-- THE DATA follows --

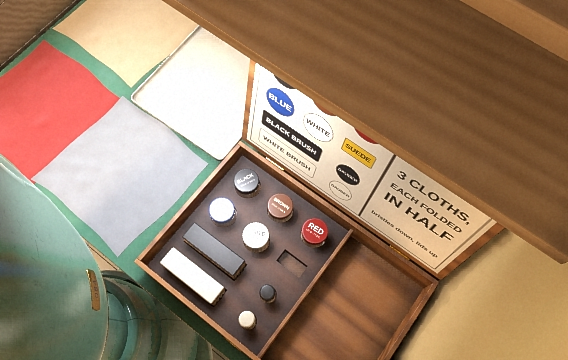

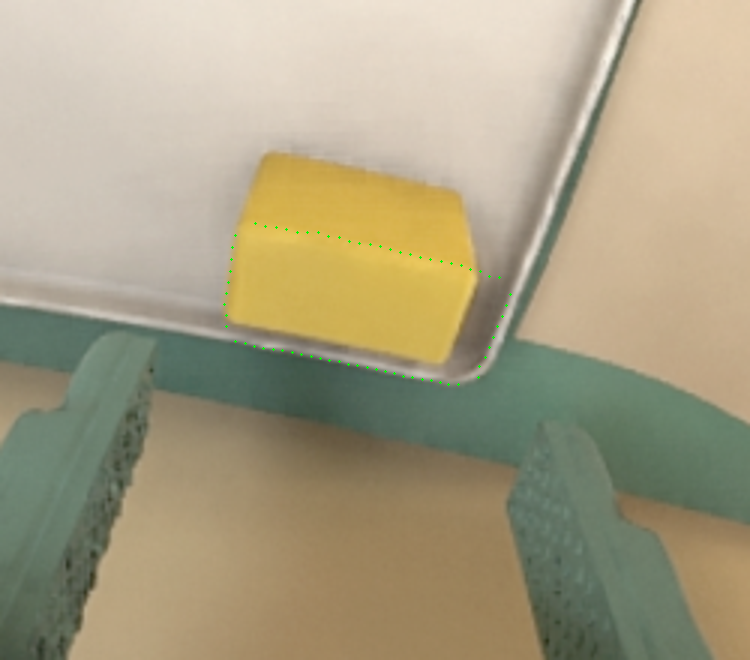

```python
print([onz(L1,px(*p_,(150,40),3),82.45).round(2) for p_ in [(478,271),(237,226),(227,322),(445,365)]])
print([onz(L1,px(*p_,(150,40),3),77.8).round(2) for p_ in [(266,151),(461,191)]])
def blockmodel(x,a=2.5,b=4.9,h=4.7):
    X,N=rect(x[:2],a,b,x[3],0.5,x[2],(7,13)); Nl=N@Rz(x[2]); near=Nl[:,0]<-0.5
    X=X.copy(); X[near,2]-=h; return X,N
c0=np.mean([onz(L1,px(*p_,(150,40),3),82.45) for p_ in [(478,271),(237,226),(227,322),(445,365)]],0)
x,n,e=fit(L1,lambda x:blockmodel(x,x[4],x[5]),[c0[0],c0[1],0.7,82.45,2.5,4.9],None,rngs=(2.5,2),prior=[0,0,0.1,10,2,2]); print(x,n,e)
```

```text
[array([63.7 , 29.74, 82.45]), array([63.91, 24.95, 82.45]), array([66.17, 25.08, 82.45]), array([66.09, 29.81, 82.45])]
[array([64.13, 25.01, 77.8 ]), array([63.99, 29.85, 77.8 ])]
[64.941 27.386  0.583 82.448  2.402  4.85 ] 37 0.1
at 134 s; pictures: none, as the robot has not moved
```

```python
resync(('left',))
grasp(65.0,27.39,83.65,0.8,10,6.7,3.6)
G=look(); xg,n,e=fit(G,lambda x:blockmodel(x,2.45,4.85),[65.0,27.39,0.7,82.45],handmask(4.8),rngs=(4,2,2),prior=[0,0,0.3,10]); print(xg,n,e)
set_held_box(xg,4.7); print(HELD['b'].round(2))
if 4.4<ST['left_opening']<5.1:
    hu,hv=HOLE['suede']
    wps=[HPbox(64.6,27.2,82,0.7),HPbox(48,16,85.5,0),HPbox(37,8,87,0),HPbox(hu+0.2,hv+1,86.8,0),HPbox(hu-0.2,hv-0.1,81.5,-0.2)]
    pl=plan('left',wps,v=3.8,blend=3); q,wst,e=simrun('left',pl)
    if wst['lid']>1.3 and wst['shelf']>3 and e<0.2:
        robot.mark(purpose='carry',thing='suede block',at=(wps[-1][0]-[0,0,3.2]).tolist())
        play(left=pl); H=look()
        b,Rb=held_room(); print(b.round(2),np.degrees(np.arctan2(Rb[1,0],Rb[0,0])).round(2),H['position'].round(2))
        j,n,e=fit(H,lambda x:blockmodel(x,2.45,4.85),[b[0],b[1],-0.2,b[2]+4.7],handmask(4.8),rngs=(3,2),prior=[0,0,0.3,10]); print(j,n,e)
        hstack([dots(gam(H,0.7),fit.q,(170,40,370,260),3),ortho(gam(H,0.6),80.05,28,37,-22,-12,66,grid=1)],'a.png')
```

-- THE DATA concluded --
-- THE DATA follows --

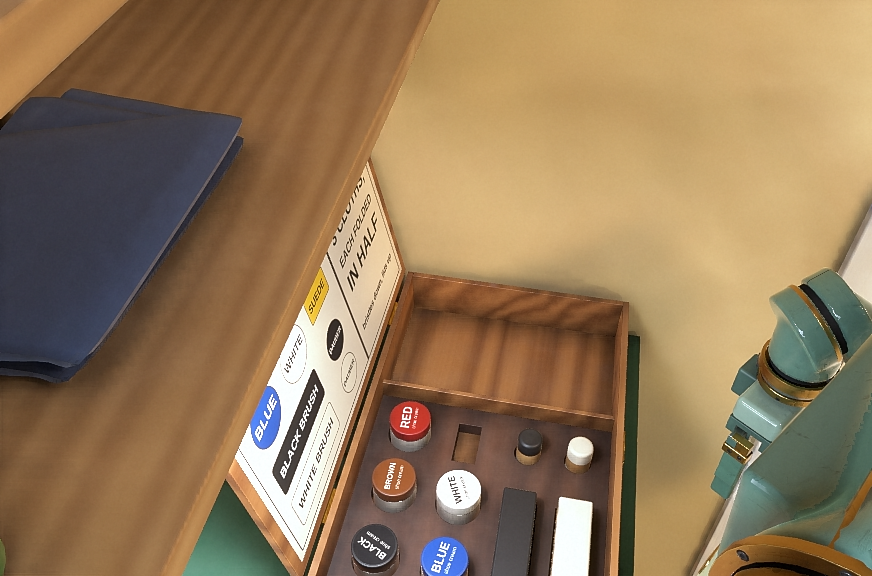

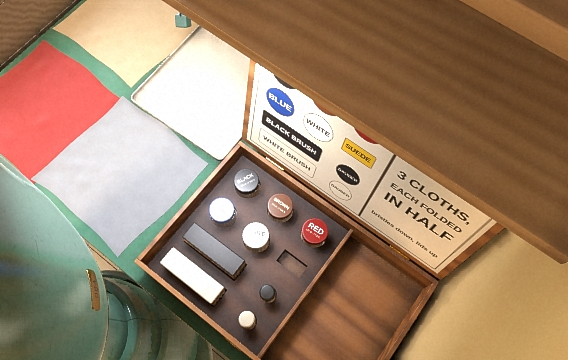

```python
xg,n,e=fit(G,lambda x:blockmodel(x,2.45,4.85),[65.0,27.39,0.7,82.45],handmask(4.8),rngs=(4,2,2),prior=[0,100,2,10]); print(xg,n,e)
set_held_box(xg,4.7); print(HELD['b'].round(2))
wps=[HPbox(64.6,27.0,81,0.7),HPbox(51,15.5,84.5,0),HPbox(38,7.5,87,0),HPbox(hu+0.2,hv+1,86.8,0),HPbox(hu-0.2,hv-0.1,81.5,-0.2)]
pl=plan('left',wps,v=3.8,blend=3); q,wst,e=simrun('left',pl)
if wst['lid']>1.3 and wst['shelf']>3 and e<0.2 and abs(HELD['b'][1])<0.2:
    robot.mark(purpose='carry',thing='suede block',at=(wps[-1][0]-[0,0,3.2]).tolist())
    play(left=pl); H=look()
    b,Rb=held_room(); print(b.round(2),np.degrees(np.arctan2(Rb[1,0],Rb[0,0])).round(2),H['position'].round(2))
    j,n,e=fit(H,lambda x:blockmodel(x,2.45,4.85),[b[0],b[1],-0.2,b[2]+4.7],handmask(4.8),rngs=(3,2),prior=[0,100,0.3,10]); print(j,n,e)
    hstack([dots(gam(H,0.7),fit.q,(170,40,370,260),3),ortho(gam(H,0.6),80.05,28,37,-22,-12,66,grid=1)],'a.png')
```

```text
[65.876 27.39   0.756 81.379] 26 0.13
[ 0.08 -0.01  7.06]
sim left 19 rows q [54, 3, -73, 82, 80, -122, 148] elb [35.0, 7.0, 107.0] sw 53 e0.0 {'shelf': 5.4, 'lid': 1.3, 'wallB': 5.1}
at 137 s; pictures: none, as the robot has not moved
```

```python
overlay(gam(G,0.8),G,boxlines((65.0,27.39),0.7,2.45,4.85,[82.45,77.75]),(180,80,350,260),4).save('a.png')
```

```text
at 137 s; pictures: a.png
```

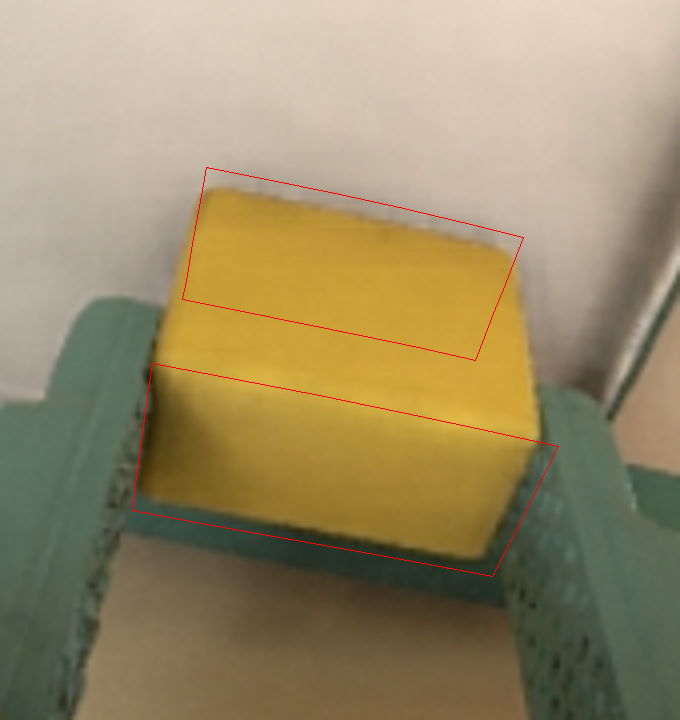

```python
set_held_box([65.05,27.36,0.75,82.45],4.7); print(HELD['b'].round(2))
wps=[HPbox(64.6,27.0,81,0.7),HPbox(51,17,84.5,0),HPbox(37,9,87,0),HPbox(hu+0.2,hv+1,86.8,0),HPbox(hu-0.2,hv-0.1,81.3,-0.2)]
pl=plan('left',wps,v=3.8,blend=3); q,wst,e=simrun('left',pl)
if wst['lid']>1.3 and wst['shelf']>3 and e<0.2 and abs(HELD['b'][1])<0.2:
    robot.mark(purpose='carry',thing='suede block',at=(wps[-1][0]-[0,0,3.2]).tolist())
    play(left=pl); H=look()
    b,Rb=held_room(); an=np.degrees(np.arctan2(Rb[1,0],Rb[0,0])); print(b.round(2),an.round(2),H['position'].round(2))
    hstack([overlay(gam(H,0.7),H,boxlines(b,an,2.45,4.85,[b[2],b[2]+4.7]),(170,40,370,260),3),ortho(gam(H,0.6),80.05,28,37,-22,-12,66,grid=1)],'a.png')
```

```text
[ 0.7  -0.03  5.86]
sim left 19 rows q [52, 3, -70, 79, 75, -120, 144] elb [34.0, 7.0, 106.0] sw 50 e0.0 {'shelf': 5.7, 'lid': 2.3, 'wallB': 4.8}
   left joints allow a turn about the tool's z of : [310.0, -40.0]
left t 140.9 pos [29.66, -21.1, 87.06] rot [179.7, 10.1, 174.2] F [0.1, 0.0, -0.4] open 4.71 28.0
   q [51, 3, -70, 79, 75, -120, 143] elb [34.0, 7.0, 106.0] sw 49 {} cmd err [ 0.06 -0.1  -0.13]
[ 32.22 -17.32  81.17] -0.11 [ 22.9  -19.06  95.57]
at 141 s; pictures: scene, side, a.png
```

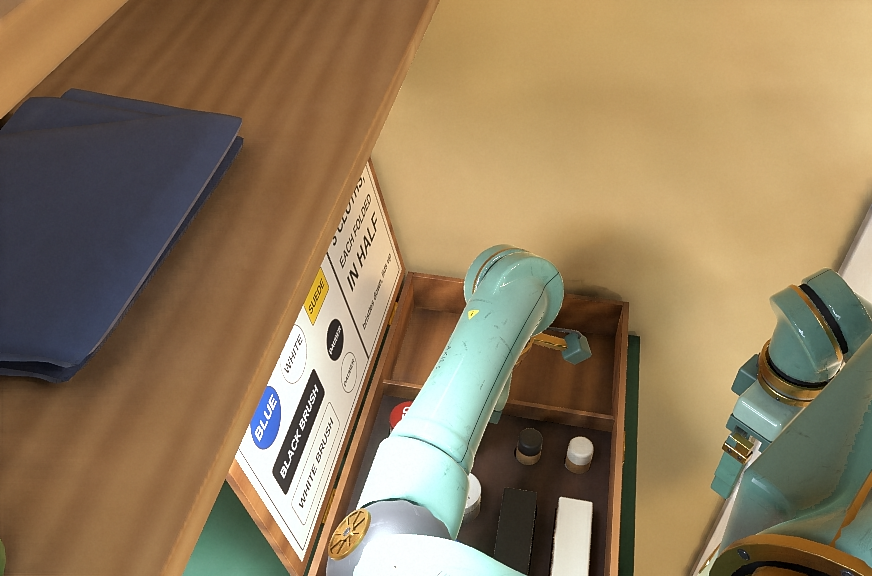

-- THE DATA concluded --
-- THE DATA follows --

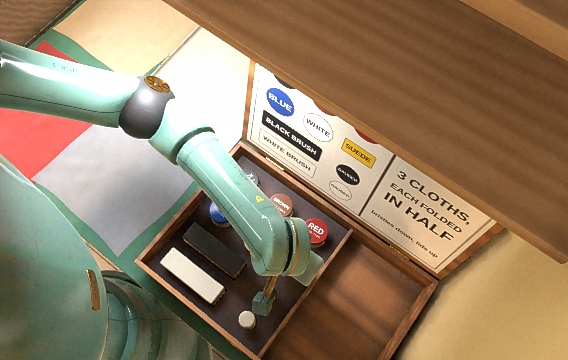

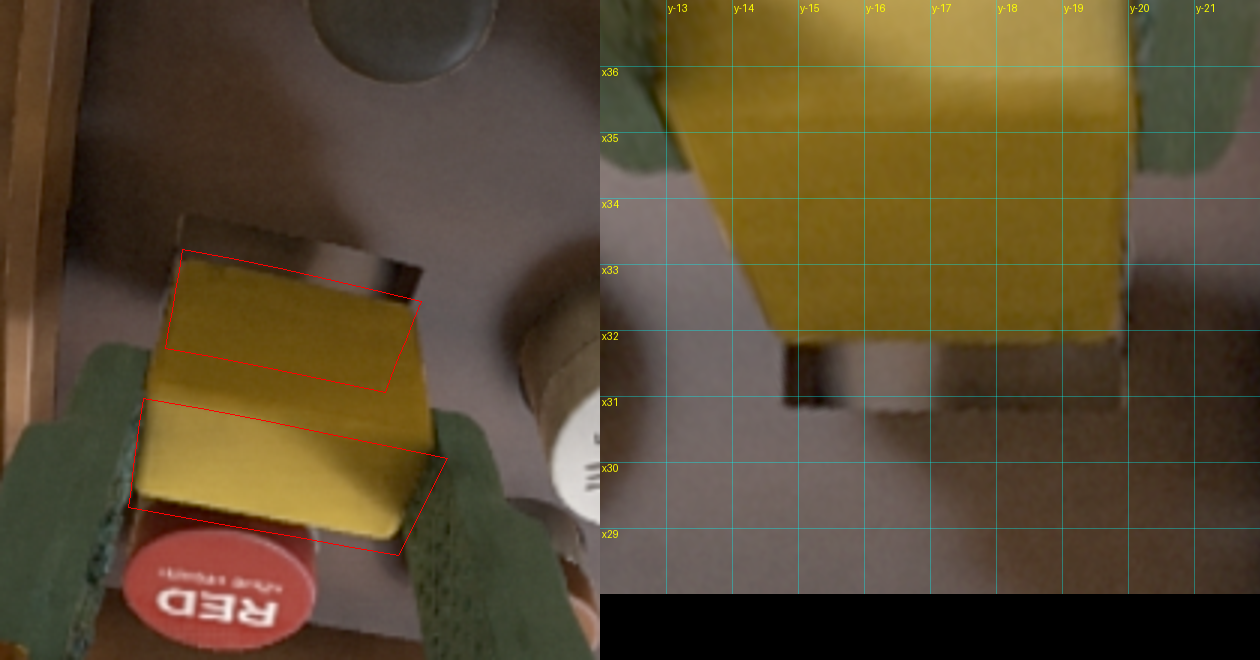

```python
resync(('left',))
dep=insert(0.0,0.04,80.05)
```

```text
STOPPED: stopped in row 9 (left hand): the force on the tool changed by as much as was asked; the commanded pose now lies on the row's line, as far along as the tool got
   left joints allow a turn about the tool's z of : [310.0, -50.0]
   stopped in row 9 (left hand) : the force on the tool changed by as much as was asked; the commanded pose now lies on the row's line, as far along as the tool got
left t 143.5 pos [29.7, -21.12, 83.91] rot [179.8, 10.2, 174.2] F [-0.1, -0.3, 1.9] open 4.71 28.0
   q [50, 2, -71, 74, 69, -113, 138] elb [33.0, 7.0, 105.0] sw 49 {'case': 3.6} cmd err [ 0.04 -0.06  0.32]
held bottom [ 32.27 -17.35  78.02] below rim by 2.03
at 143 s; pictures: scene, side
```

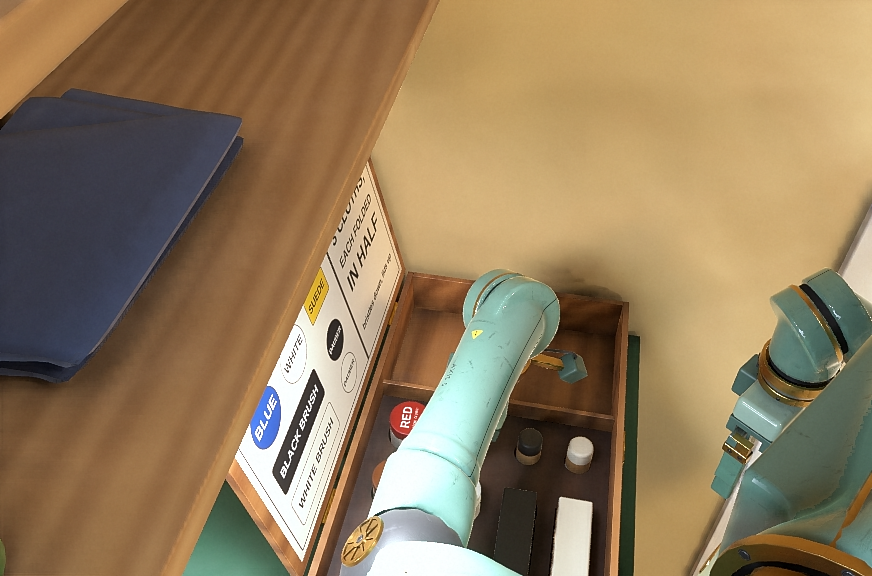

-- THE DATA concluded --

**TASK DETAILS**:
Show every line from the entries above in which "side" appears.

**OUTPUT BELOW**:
at 141 s; pictures: scene, side, a.png
at 143 s; pictures: scene, side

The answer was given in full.